できるだけ早く動物病院へ連絡したいのは、食べられないほど口を痛がる、口から出血が続く、顔が急に腫れた、歯が折れた、口が閉じられない、異物が刺さっている、強い悪臭とともに元気や食欲が低下しているといった場合です。ひも状の異物が口から見えていても、引っ張らないでください。舌の付け根や消化管に引っかかっている可能性があります。
動物病院で行う歯科処置では、全身状態を評価したうえで麻酔をかけ、歯肉の上だけでなく、歯周病の主な病変が存在する歯肉の下まで清掃します。レントゲン検査や歯周ポケットの検査、歯のぐらつきの具合などによって、保存できる歯と、抜歯が必要な歯を判断します。
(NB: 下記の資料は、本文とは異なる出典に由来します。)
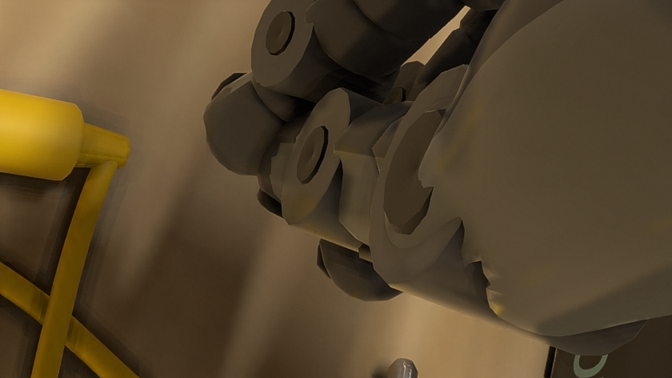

麻酔をかけずに見える歯石だけを除去しても、歯肉の下を十分に検査・処置することはできません。見た目がきれいになったことで病気が治ったように感じても、歯周病の原因が残っている可能性があります。また、動いている犬や猫の口の中で鋭い器具を使うことには、歯肉や舌を傷つける危険もあります。
歯科処置を受けたあとも、自宅ケアが不要になるわけではありません。治療によって一度きれいな状態に整え、その状態を歯磨きや適切な補助製品によってできるだけ長く保つ、という考え方が基本です。処置後に歯磨きを再開する時期は、抜歯の有無や口腔内の状態によって異なるため、担当の獣医師の指示に従いましょう。
多くの歯科処置では、超音波スケーラーなどを用いて歯垢や歯石を除去します。スケーリング後は歯の表面に生じた微細な凹凸をなめらかにするため、ポリッシングを行います。ただし、処置後も歯垢は再び付着し始めるため、良好な状態が永久に続くわけではありません。再付着の速さには個体差があり、口腔内の状態やご自宅でのケアの状況によっては比較的短期間で歯垢や歯石が増えることもあります。処置後の良好な状態をできるだけ長く保つためにも、獣医師の指示に従って日々のケアを続けましょう。
犬や猫のお口の健康を守るには、日々の小さな積み重ねが欠かせません。食べ方を観察すること、口臭の変化に気づくこと、無理のない範囲で歯を磨くこと、定期的に診察を受けること。こうした習慣が、痛みの少ない毎日と健やかな暮らしを支えてくれます。